Можно лишь удивляться тому, что Империя, социальные основания которой были подрублены реформами Александра II, держалась так долго. Точно высшие силы хранили ее от распада.

Драма самоуничтожения была остановлена сперва новым польским восстанием. Европа не удовлетворилась Крымским поражением России и её внутренней капитуляцией. Она решила довести дело до конца при помощи мятежа. Это заставило русское общество сплотиться и подобраться, мало того, собрать еще раз в кулак всю национальную энергию, сперва на подавление восстания, а затем на решение новых национальных задач. Национализм, практически новоевропейского типа, становится силой, которая еще держала Империю в тонусе.

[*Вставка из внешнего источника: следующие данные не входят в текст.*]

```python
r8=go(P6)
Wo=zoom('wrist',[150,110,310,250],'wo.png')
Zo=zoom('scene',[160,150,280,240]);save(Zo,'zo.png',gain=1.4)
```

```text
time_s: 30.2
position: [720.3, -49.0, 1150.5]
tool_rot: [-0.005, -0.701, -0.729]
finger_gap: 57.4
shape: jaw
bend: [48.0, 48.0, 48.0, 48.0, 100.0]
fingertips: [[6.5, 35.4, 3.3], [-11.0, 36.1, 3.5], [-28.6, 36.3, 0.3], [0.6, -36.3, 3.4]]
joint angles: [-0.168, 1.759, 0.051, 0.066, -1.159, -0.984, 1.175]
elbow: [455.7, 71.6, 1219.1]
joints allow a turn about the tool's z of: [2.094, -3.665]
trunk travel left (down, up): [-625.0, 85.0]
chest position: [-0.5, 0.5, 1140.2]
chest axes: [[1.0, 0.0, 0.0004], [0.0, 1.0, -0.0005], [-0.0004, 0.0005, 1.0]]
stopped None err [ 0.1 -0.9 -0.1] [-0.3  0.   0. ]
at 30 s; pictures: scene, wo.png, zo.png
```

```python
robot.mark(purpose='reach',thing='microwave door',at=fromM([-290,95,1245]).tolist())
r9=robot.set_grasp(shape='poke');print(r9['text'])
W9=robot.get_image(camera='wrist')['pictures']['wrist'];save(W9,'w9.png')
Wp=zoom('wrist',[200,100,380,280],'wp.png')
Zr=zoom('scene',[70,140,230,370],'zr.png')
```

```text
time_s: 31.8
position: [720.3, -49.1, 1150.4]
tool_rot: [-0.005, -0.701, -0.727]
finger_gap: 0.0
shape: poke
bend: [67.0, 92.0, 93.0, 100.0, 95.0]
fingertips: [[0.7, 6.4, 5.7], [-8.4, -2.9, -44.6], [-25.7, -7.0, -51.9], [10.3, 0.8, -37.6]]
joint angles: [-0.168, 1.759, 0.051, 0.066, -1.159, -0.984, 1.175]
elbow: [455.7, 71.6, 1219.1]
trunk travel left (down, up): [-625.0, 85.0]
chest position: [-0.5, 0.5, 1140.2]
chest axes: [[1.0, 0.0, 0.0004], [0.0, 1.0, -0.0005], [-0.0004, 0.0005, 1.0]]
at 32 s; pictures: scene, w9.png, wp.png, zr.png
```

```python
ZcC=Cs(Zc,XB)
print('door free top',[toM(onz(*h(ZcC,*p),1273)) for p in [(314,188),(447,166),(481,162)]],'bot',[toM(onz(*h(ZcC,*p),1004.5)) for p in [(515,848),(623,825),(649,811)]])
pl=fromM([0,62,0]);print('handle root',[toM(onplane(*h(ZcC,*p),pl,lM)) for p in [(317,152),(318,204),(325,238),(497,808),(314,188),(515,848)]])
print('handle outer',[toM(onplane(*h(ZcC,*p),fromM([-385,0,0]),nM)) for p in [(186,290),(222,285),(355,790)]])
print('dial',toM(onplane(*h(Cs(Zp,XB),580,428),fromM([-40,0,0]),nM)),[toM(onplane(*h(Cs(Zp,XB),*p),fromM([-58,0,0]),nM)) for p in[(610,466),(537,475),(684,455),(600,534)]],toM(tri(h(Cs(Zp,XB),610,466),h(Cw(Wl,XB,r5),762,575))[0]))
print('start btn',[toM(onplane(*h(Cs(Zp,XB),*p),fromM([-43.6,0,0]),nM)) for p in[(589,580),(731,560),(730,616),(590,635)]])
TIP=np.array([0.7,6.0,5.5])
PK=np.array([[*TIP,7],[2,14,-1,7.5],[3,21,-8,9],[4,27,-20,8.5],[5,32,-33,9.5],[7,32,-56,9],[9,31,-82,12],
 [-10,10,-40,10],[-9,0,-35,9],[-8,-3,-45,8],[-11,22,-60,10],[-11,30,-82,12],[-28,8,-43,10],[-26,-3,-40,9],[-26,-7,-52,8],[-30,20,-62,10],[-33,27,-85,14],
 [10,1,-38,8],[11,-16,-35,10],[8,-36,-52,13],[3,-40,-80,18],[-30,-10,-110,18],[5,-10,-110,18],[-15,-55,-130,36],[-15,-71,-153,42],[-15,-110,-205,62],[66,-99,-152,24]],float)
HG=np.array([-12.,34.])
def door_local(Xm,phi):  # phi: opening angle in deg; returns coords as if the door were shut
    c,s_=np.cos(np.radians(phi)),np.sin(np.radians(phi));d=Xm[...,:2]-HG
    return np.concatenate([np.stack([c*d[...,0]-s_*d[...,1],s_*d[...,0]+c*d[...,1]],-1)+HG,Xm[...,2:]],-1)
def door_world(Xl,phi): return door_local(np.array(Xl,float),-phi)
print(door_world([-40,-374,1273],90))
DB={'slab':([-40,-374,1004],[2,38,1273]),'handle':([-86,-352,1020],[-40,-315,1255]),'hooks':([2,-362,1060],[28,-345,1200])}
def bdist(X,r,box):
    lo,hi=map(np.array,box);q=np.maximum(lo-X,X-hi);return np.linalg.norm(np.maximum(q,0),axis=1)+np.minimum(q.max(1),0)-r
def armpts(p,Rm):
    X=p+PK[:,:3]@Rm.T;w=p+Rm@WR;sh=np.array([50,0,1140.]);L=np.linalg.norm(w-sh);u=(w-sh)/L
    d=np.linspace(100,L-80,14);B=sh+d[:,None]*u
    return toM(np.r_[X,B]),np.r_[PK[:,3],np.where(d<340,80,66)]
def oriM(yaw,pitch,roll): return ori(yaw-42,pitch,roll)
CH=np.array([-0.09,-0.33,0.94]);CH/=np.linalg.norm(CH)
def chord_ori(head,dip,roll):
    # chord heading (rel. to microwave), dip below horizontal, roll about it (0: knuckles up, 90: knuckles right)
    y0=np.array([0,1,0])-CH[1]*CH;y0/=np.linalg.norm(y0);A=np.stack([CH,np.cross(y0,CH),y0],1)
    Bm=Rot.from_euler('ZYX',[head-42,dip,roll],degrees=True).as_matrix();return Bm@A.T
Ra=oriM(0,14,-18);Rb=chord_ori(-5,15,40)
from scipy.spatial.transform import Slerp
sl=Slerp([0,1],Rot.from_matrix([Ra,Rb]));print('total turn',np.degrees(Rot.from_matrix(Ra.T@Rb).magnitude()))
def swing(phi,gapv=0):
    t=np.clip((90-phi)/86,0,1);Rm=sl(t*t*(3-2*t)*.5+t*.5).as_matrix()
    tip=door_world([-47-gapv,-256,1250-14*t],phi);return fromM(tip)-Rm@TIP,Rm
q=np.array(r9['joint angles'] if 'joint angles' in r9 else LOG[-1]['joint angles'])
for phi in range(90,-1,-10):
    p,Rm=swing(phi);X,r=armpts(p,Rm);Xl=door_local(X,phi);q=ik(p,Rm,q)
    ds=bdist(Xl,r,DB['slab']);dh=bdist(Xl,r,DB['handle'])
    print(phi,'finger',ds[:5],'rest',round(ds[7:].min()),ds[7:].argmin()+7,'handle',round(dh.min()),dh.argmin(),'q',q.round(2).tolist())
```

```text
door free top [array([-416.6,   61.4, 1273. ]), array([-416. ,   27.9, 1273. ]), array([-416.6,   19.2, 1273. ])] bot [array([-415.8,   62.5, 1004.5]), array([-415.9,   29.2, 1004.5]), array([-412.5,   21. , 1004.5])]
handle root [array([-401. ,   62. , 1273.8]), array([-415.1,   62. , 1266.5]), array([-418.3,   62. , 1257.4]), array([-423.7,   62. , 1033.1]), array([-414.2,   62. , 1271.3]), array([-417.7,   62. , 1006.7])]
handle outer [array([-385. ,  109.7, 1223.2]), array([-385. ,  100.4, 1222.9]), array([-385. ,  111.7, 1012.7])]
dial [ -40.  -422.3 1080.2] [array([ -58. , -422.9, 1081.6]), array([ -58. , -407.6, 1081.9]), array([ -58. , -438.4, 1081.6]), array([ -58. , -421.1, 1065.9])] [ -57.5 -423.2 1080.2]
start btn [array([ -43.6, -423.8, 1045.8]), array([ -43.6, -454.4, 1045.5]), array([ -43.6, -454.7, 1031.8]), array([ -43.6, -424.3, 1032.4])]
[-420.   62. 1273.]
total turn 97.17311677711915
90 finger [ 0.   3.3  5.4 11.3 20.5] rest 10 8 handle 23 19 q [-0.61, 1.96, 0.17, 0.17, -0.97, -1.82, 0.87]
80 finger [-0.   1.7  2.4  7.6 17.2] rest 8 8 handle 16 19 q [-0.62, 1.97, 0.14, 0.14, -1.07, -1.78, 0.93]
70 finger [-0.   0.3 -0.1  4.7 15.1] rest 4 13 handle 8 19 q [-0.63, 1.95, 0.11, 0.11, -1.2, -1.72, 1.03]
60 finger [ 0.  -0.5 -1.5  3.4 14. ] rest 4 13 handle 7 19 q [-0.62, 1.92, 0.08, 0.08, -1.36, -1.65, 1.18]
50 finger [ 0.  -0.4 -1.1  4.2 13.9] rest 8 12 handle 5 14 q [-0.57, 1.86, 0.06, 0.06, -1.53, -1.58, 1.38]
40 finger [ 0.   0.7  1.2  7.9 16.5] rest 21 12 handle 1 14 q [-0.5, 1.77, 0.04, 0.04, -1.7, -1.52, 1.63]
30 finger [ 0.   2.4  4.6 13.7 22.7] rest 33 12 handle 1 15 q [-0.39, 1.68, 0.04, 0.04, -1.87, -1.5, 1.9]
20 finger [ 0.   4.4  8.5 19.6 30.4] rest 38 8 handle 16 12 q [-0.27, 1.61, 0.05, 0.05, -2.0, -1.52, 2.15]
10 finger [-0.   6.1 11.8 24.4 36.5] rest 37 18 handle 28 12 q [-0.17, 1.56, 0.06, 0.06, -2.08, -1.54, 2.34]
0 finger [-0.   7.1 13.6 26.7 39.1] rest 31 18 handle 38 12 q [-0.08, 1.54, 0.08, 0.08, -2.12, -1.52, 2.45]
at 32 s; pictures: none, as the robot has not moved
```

Новый акт саморазрушения был остановлен совсем неожиданно, — император Александр II был убит революционерами накануне начала очередного тура либеральных реформ, накануне введения Конституции. Цареубийство предотвратило ошибку монарха и отрезвило нацию. Александр III, бывший скорее внуком Николая I, чем сыном Александра II, не мог всерьез изменить сложившуюся в эпоху Реформ систему, он не мог сделать главного, остановить капитализацию социальной и экономической жизни, а стало быть, и нарастание народного недовольства. Но он мог хотя бы соблюдать порядок и тормозить дальнейшее сползание в пропасть.

Александр III был, пожалуй, «Удерживающим» в самом строгом смысле этого слова. Во время страшной катастрофы царского поезда в Борках царь-богатырь на своих могучих плечах держал крышу вагона и на этом надорвал здоровье. Точно так же «носитель идеала» (как называл Александра III Лев Тихомиров) держал на своих плечах крышу России, и когда удивляются, почему он ушел так рано, то забывают, что каждый его год стоил ему пяти.